Say you bought a connected fire alarm. The company creates a file for you when you make the purchase, and then you encounter an issue trying to use the product. You call in, get the help you need, and then that gets logged. Then if you call again with a problem, because they have a history of your past purchase, they can automatically ask about firmware updates, and other diagnostic details.
The platform can also “snooze” and “wake up” customers, who might be due for upgrades, to get contacted. Kustomer also appears to include some intelligence to help suggest actions to the employee who is handling an inbound query, measuring “the event, object and sentiment” of that query.
The company’s decision initially to target smaller businesses fits with Kustomer’s premise that everyone at a business, could, in theory work in customer support. In many smaller companies, sometimes that’s actually the case simply due to a lack of staff. But collectively the SMB sector is huge: just in the U.S. it is made up of 7 billion businesses and worth $36 billion for CRM services alone, according to Gartner.
Still, it seems like a big challenge to me think everyone could or would want to interact with customers.

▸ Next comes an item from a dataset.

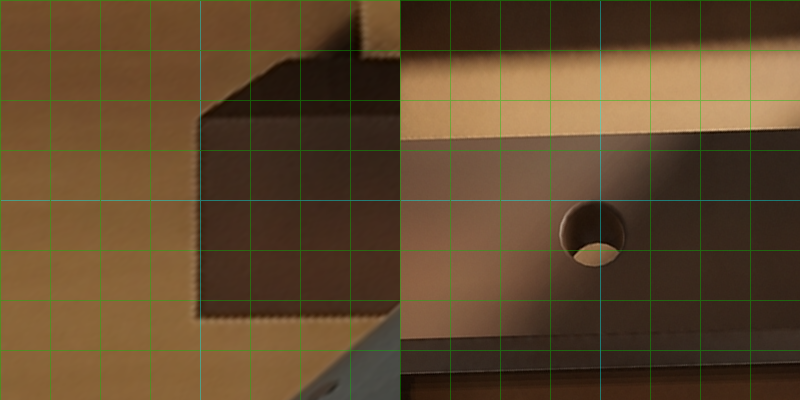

It seems like here, Kustomer, is also tapping into a bigger trend, that of people multitasking in the workplace and being prepared to wear many hats.
To get people to this point, you have to have products that will make their life easier, and that is another tech trend that the startup is tapping:
“Beyond the seasoned team, we chose to invest in Kustomer because the platform is truly revolutionary,” said Warren Lee, general partner at Canaan Partners. “Consumerization of the enterprise is something we’ve seen work well in cases like Slack, but Kustomer’s approach to this problem is really the first of its kind.”
Kustomer will start to offer its first products commercially in November (when it will reveal pricing), initially targeting small businesses with 100 or fewer employees.